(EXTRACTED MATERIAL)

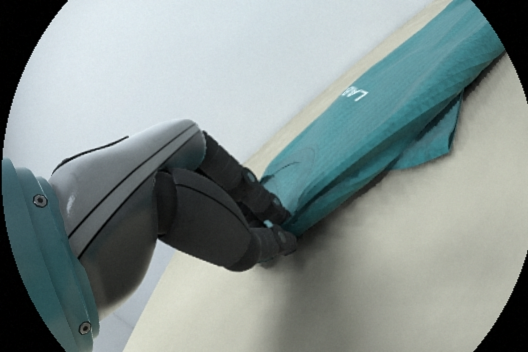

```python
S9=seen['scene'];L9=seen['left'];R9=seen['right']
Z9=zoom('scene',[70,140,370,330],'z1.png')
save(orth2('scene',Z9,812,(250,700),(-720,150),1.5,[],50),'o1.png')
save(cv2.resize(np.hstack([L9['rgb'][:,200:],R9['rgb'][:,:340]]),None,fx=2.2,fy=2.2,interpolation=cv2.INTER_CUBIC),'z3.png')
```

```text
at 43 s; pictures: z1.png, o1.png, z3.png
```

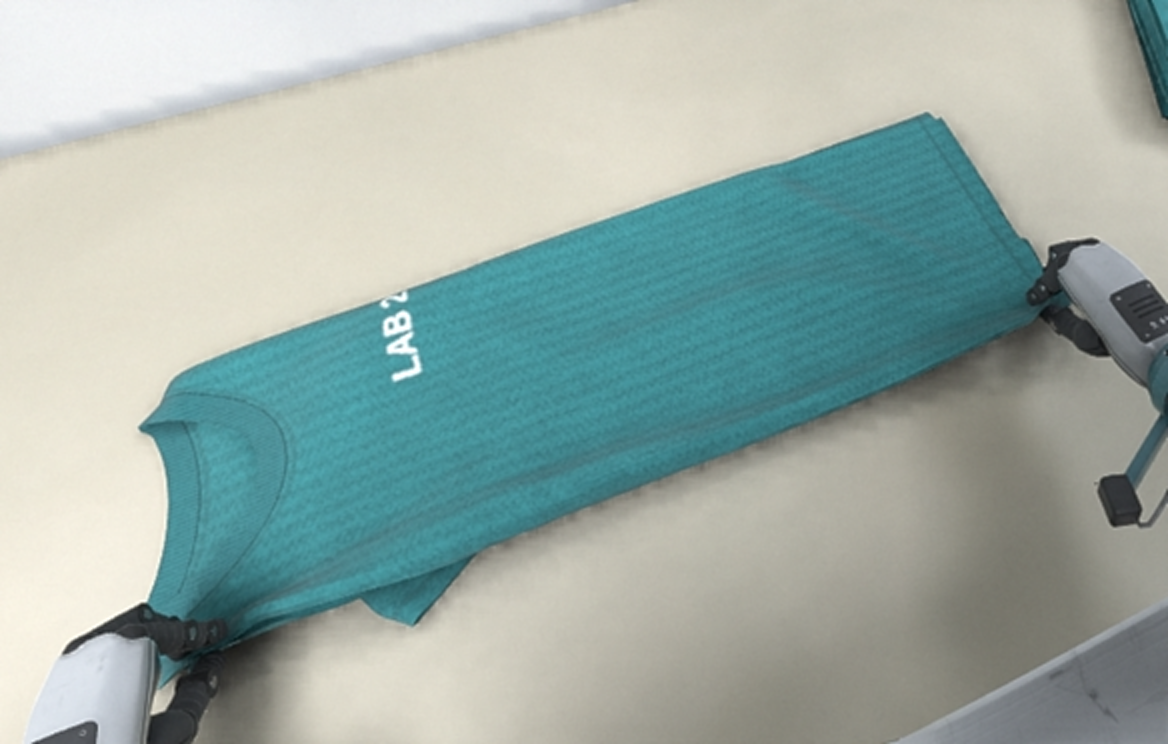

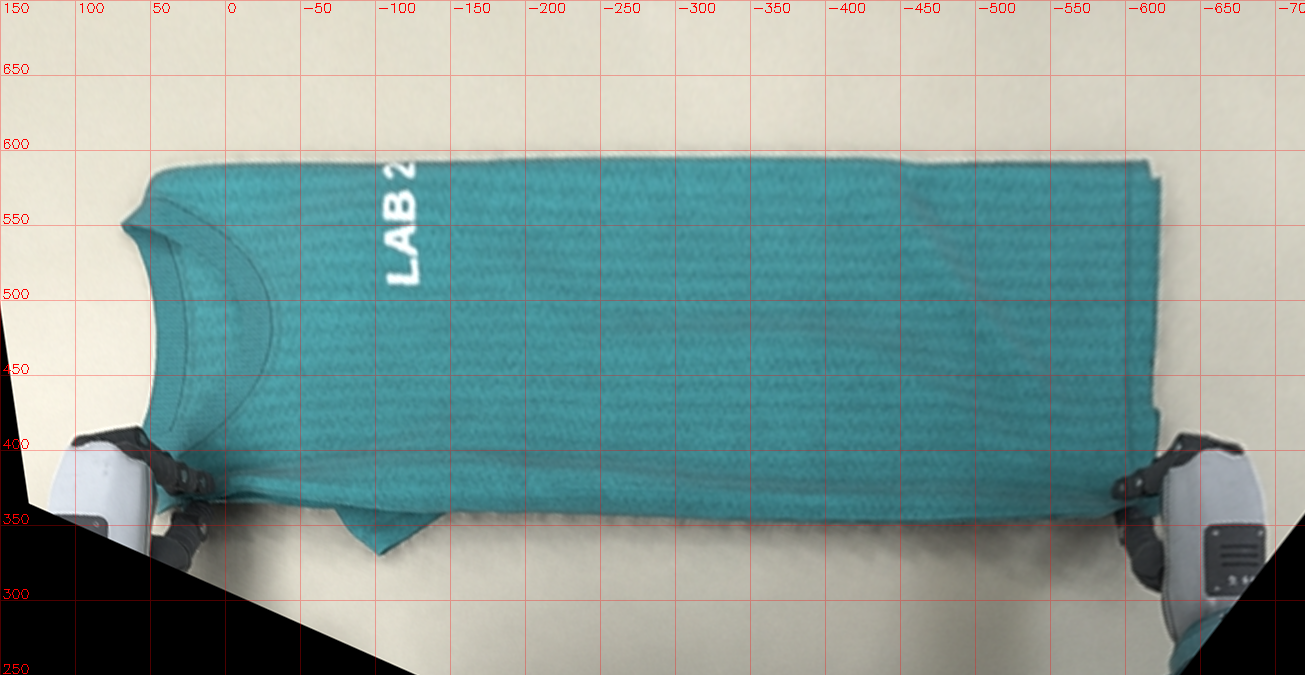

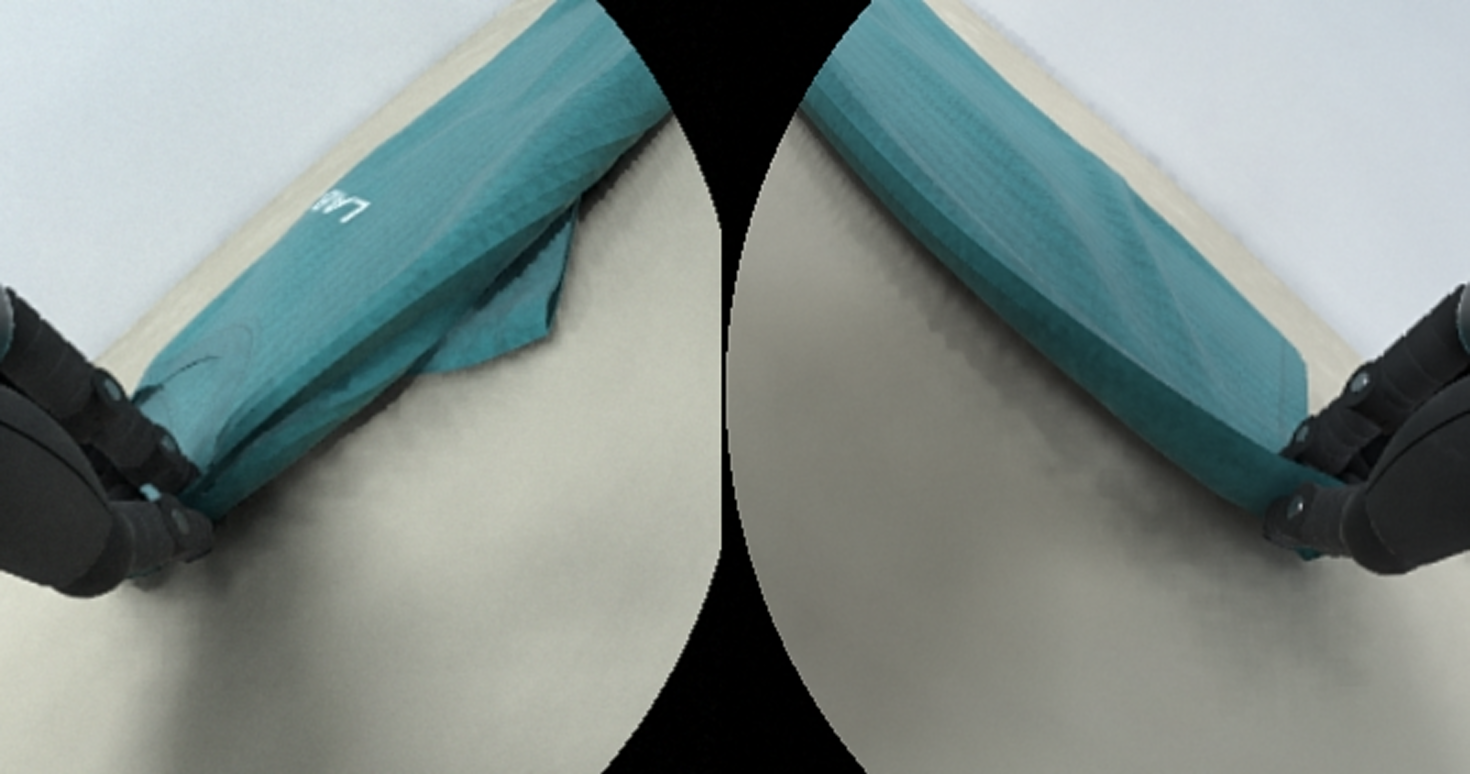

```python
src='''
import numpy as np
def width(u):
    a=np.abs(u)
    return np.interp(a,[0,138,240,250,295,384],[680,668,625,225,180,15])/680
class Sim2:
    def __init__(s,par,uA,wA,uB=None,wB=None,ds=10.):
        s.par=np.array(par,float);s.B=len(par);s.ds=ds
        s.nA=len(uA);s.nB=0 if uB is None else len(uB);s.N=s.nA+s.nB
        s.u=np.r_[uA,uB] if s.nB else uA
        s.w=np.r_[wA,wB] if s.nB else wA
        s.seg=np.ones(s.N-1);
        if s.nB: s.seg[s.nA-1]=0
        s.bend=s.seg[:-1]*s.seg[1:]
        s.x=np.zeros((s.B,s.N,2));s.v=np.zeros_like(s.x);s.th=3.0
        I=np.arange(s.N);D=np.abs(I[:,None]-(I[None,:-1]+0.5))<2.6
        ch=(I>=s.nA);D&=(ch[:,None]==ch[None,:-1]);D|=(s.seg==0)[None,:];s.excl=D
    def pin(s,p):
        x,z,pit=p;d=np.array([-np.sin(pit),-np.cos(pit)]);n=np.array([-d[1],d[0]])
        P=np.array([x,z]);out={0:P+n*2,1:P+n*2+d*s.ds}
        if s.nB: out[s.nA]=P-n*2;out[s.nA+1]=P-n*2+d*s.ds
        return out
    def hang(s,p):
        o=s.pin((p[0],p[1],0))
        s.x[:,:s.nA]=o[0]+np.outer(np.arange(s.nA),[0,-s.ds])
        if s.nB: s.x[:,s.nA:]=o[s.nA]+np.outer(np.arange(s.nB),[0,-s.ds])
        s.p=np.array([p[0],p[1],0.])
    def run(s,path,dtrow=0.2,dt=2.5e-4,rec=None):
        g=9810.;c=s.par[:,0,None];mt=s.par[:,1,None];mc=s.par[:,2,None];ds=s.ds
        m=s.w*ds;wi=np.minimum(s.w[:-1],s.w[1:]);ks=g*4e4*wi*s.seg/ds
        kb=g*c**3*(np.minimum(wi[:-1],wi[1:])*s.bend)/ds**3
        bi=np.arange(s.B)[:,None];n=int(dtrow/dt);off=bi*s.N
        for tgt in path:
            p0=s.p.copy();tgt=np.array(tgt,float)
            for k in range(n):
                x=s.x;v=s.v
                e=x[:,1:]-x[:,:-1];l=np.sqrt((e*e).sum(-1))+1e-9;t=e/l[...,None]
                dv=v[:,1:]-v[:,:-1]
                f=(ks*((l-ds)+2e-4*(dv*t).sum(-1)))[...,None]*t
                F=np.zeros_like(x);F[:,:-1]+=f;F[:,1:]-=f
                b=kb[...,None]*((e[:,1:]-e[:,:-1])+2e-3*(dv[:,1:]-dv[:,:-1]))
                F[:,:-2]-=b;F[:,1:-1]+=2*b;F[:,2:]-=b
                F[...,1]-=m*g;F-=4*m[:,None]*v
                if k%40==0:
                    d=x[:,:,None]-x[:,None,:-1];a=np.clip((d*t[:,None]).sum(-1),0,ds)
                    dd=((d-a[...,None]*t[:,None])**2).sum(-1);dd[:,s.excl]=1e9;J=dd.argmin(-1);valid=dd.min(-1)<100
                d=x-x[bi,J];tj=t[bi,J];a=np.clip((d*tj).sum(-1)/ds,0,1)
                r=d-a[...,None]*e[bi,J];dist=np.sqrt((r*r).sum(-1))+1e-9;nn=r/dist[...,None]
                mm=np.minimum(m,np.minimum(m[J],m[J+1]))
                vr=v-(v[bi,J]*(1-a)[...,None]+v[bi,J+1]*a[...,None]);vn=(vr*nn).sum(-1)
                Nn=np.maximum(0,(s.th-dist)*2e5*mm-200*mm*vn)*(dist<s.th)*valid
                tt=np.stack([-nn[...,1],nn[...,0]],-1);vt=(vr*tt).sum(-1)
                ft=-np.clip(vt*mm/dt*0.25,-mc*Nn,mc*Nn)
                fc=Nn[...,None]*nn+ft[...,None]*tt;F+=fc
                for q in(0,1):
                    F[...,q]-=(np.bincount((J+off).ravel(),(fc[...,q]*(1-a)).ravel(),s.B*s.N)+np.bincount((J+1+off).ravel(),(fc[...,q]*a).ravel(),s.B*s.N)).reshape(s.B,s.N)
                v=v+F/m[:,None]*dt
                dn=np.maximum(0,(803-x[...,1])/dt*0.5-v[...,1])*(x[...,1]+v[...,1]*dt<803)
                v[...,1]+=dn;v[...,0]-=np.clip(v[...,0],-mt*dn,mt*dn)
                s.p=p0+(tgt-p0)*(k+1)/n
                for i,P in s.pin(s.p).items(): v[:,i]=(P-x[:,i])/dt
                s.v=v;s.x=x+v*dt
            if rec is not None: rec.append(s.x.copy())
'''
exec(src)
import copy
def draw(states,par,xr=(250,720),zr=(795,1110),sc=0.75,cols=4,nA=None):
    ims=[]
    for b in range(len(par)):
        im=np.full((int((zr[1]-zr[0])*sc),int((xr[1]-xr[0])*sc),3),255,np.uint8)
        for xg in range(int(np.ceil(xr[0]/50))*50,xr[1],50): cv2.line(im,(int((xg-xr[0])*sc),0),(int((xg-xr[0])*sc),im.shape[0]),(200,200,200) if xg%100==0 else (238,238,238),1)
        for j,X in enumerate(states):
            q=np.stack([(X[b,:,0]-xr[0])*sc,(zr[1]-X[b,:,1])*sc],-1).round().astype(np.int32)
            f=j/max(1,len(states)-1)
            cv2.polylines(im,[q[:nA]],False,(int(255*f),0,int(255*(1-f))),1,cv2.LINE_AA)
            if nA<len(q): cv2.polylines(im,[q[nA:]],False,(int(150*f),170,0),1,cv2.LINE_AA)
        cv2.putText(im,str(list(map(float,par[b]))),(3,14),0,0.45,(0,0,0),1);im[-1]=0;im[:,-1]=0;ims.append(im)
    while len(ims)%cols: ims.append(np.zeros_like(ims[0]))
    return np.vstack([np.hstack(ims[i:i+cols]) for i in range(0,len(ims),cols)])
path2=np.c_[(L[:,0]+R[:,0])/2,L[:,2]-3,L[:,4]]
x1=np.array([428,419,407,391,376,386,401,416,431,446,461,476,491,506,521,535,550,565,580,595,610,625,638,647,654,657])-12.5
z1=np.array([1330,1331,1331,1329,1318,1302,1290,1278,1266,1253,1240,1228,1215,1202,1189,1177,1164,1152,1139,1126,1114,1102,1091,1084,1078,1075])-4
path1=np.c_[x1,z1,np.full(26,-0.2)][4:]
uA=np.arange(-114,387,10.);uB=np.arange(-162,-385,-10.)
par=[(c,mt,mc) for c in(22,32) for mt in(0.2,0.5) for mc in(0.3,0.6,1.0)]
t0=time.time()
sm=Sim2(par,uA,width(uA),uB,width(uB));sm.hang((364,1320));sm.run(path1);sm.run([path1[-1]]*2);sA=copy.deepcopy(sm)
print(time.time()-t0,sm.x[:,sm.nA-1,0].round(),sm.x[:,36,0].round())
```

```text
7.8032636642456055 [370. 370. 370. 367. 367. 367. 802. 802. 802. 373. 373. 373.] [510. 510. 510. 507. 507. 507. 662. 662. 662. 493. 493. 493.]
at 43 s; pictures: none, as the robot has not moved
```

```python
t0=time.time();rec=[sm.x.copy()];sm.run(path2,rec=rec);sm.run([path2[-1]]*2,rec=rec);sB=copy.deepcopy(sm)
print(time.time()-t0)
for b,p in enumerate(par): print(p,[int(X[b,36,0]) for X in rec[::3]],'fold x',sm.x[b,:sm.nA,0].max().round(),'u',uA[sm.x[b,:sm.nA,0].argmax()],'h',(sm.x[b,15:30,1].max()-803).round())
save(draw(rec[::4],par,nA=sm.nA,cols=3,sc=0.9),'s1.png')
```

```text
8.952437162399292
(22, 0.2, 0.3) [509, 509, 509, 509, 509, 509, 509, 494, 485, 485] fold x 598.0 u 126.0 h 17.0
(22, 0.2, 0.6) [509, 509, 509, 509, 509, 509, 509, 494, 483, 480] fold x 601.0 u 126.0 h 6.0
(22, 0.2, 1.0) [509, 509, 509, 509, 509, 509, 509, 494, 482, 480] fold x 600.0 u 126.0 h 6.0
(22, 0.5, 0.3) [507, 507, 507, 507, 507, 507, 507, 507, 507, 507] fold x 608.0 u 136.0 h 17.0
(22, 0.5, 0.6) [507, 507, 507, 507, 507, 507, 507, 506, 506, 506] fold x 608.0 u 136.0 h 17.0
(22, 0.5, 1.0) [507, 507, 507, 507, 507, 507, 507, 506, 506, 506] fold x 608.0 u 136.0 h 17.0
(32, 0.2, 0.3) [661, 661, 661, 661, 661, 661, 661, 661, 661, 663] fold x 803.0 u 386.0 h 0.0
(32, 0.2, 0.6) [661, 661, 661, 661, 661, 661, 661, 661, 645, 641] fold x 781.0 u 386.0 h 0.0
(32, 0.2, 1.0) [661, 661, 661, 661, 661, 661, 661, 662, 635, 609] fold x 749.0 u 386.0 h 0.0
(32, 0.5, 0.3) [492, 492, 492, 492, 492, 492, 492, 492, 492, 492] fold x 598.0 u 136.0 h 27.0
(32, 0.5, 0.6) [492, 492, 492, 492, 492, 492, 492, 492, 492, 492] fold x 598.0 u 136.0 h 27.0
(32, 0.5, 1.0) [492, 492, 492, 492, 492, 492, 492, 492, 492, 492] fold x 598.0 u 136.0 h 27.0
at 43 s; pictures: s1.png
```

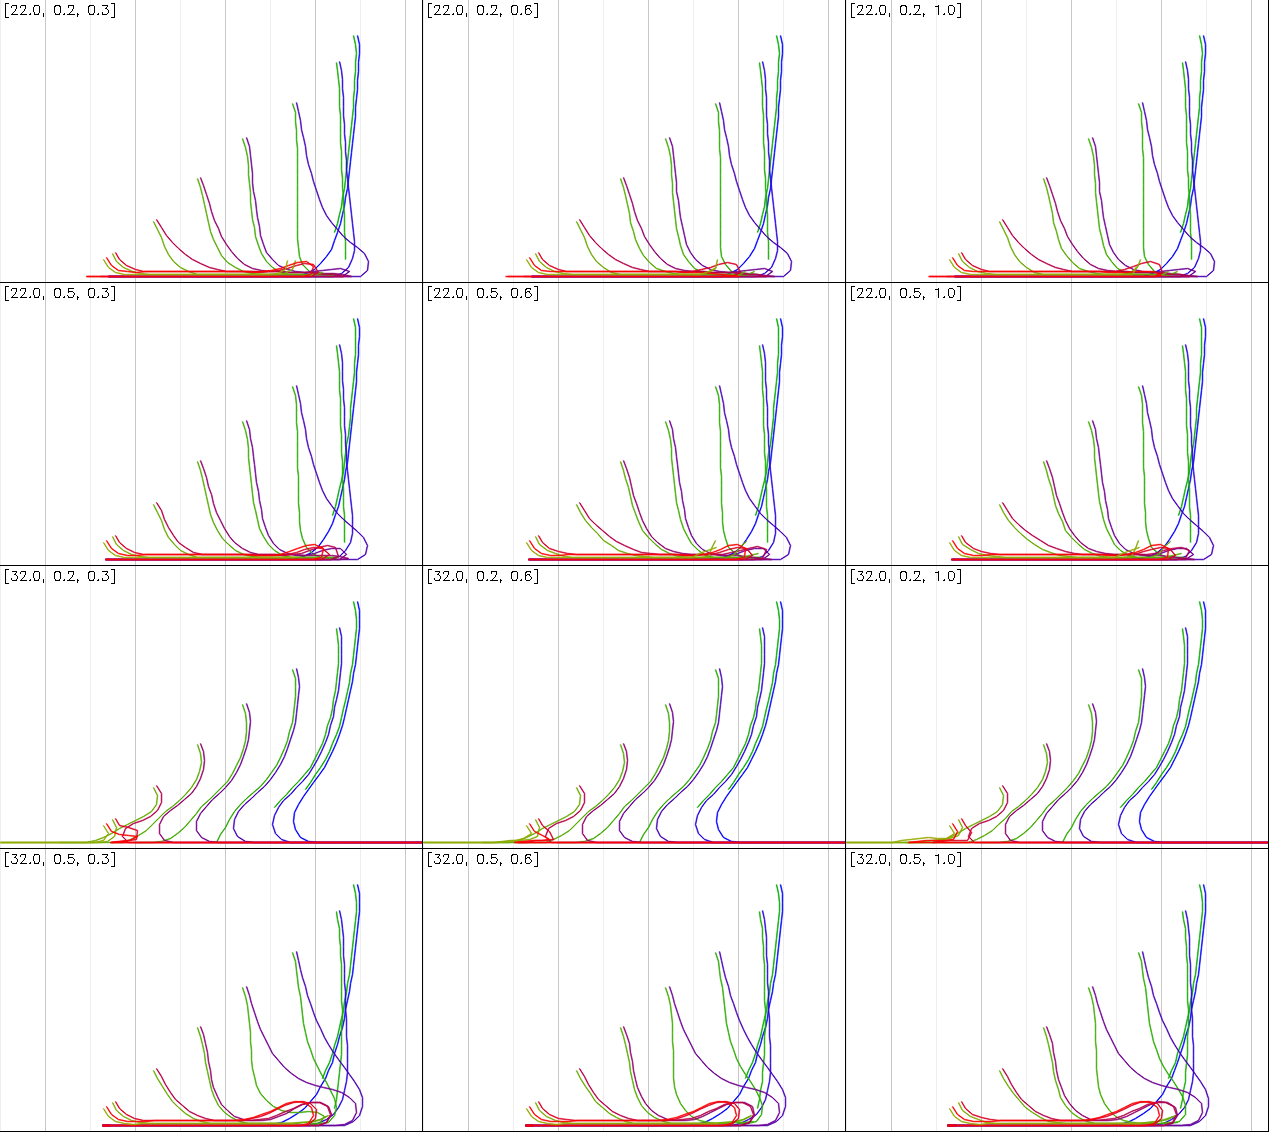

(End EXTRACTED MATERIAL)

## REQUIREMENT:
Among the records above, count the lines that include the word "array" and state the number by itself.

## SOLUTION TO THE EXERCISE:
7